Swati Jivanji, Chad Harland, Sally Cole, Brigid Brophy, Dorian Garrick, Russell Snell, Mathew Littlejohn & Götz Laible

BMC Genomics volume 22, Article number: 457 (2021) 

Background

Animal health and welfare are at the forefront of public concern and the agricultural sector is responding by prioritising the selection of welfare-relevant traits in their breeding schemes. In some cases, welfare-enhancing traits such as horn-status (i.e., polled) or diluted coat colour, which could enhance heat tolerance, may not segregate in breeds of primary interest, highlighting gene-editing tools such as the CRISPR-Cas9 technology as an approach to rapidly introduce variation into these populations.
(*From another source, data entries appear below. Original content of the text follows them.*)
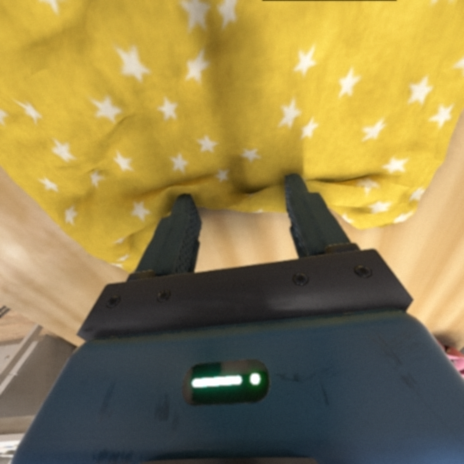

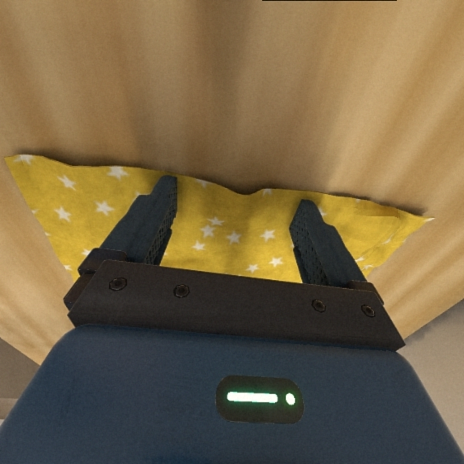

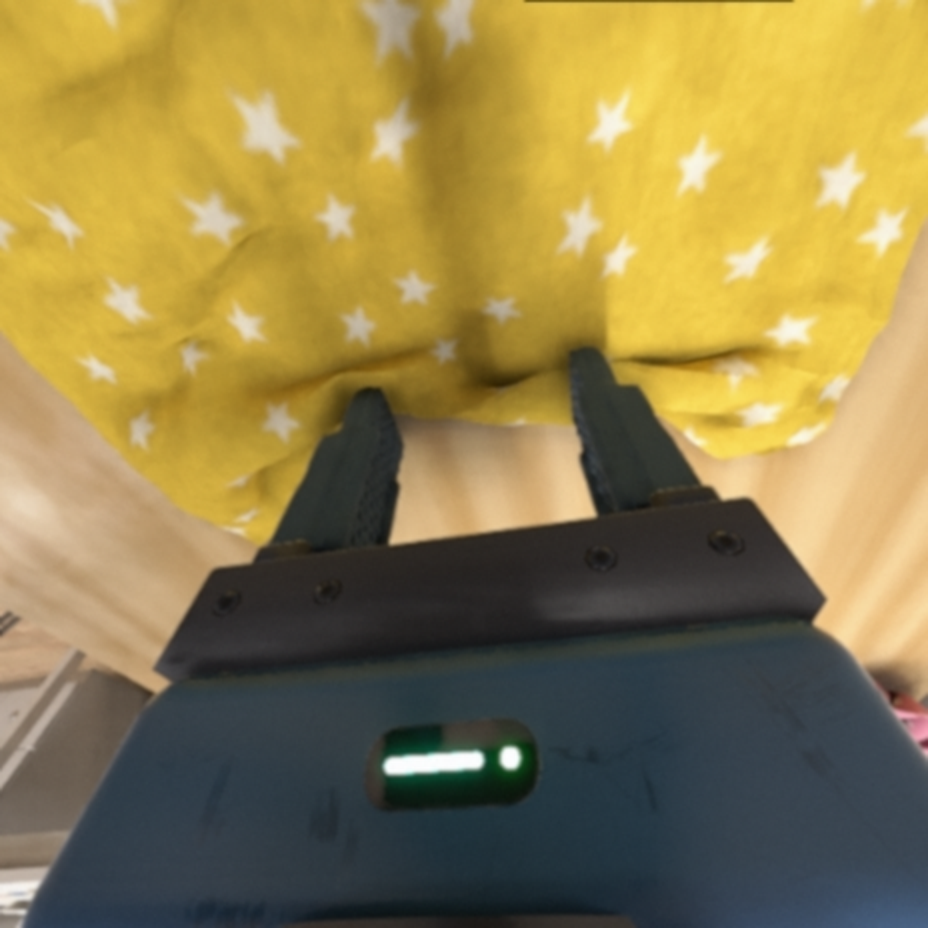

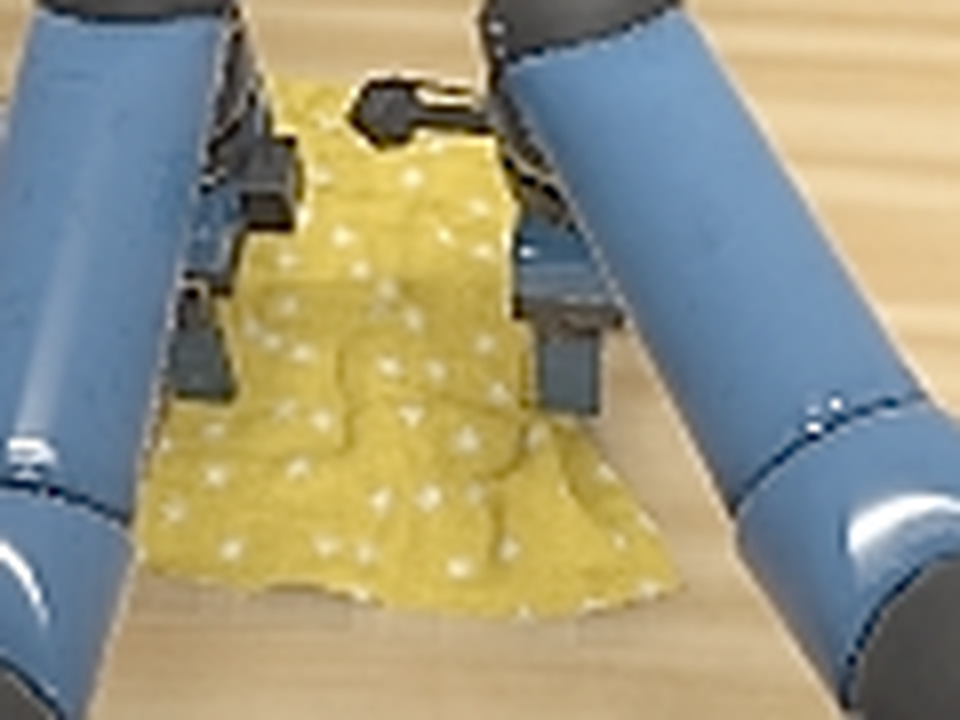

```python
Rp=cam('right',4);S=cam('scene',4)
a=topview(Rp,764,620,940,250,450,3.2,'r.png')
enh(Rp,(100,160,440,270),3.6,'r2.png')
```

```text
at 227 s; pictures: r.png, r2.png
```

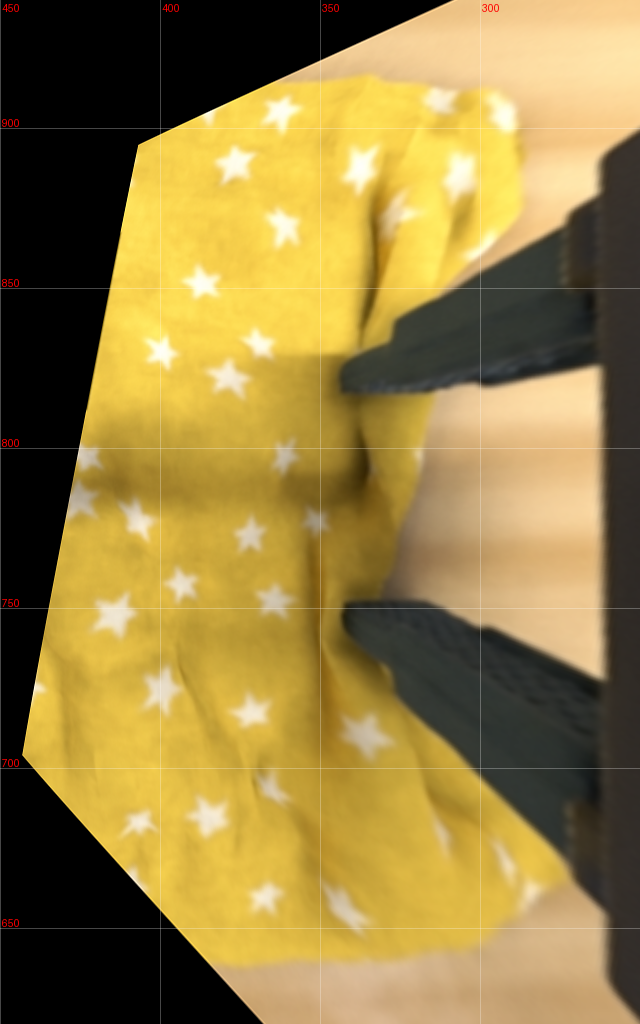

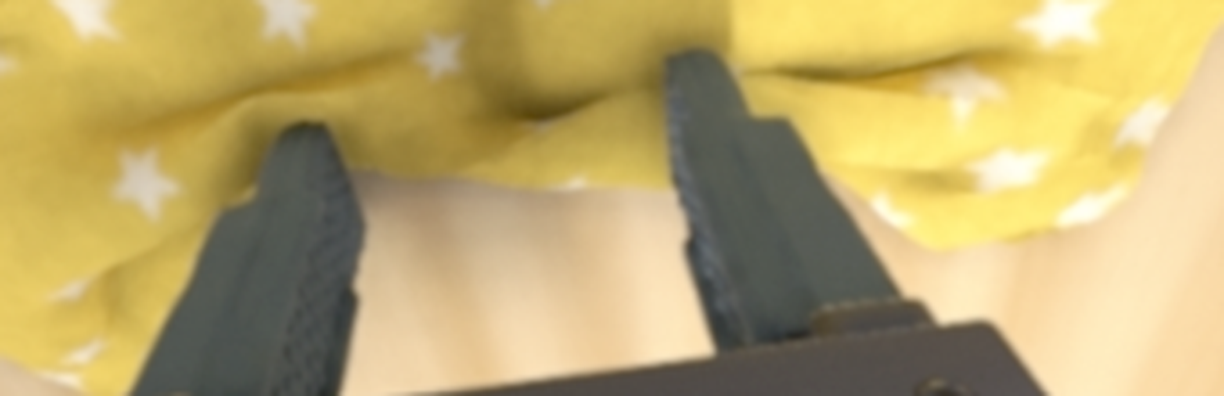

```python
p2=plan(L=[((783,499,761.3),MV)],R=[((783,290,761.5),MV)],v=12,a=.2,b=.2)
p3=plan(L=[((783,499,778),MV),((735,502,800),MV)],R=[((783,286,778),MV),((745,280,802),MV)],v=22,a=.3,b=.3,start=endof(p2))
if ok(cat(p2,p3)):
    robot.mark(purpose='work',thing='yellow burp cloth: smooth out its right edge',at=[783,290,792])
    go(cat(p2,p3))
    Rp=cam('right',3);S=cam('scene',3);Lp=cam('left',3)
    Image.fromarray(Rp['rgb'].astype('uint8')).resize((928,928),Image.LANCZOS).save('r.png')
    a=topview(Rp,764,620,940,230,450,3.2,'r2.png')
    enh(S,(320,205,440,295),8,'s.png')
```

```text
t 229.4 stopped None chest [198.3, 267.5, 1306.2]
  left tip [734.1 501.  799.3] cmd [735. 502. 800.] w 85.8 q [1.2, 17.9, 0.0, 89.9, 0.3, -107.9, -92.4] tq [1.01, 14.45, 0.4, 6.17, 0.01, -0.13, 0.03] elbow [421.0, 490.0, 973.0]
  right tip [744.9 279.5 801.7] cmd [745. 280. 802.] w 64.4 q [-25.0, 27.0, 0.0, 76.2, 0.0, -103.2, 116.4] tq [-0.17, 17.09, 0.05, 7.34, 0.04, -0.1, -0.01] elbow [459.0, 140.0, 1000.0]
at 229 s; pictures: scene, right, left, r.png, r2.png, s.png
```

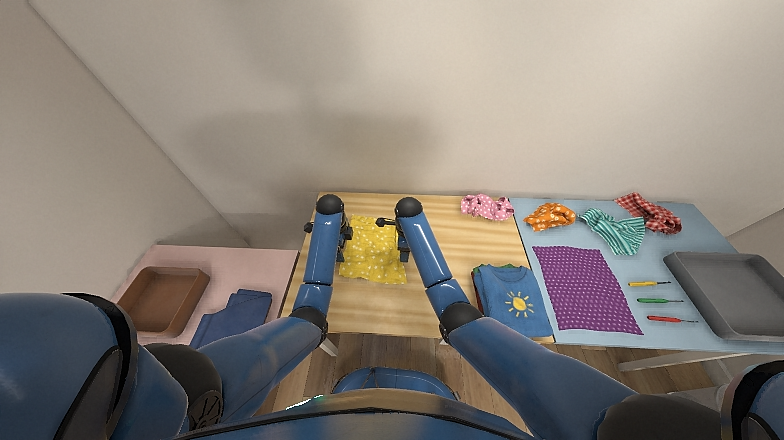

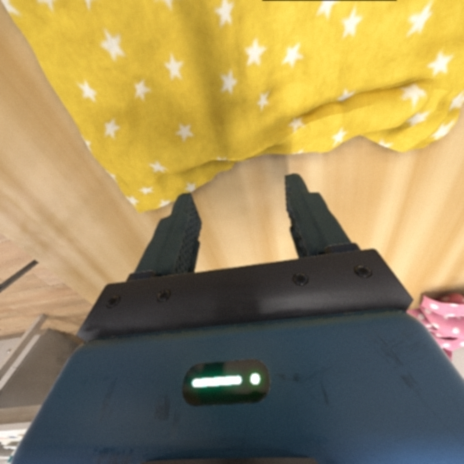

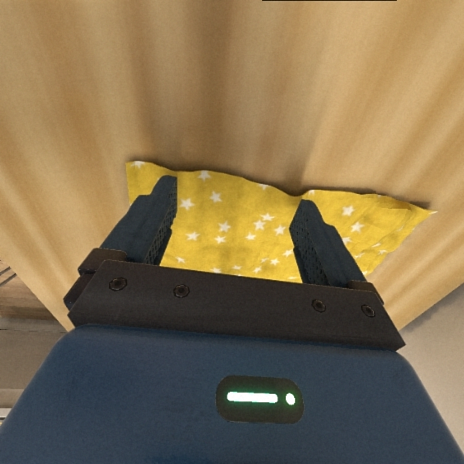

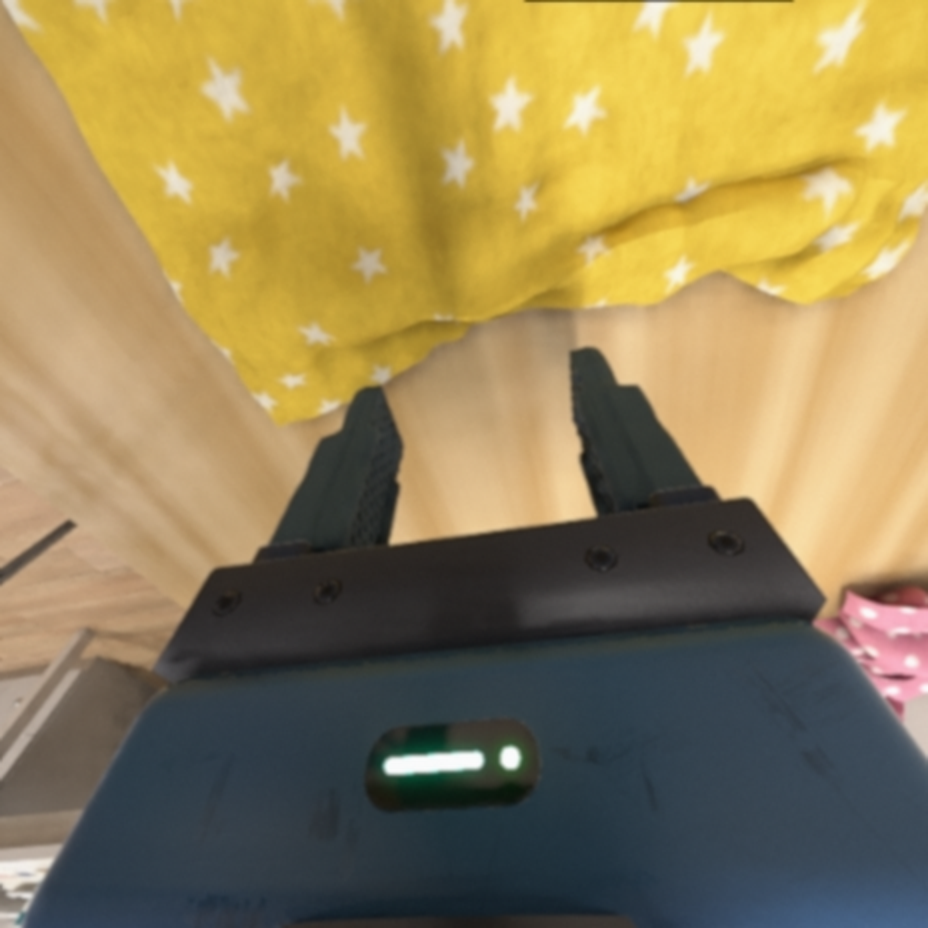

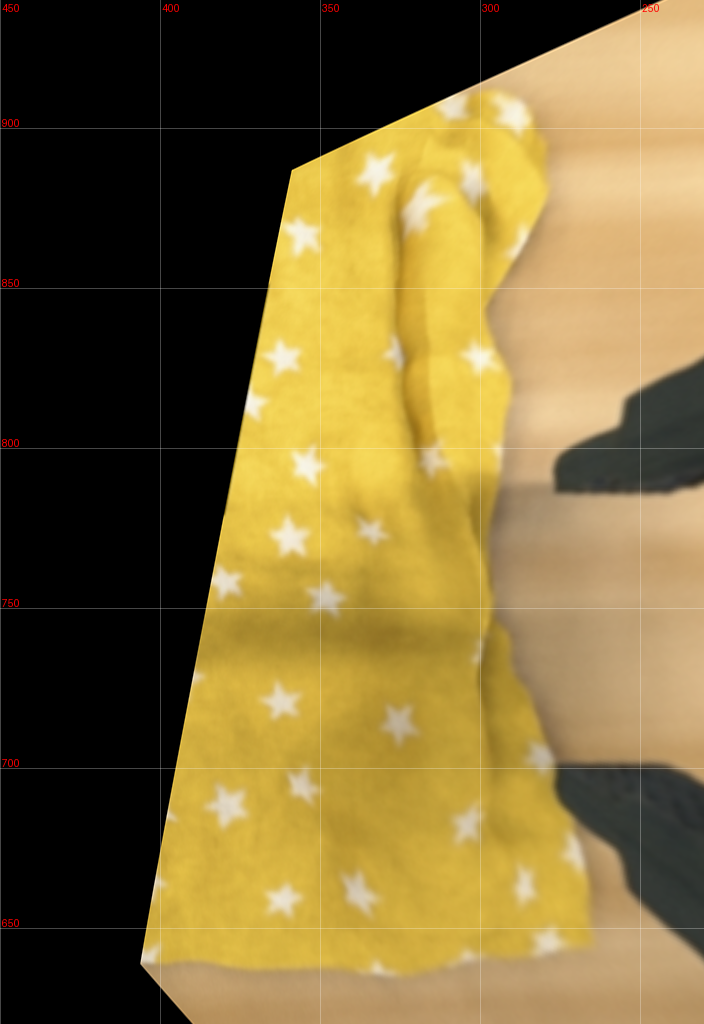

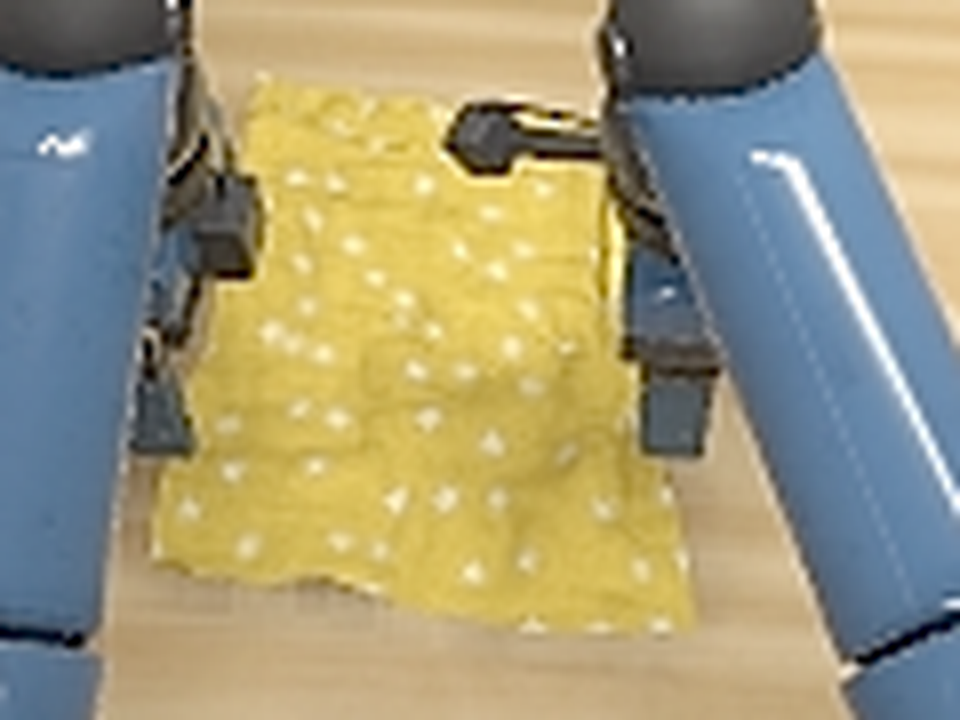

A major limitation preventing the acceptance of CRISPR-Cas9 mediated gene-editing, however, is the potential for off-target mutagenesis, which has raised concerns about the safety and ultimate applicability of this technology. Here, we present a clone-based study design that has allowed a detailed investigation of off-target and de novo mutagenesis in a cattle line bearing edits in the PMEL gene for diluted coat-colour.

Results

No off-target events were detected from high depth whole genome sequencing performed in precursor cell-lines and resultant calves cloned from those edited and non-edited cell lines. Long molecule sequencing at the edited site and plasmid-specific PCRs did not reveal structural variations and/or plasmid integration events in edited samples. Furthermore, an in-depth analysis of de novo mutations across the edited and non-edited cloned calves revealed that the mutation frequency and spectra were unaffected by editing status. Cells in culture, however, appeared to have a distinct mutation signature where de novo mutations were predominantly C > A mutations, and in cloned calves they were predominantly T > G mutations, deviating from the expected excess of C > T mutations.

Conclusions

We found no detectable CRISPR-Cas9 associated off-target mutations in the gene-edited cells or calves derived from the gene-edited cell line. Comparison of de novo mutation in two gene-edited calves and three non-edited control calves did not reveal a higher mutation load in any one group, gene-edited or control, beyond those anticipated from spontaneous mutagenesis. Cell culture and somatic cell nuclear transfer cloning processes contributed the major source of contrast in mutational profile between samples.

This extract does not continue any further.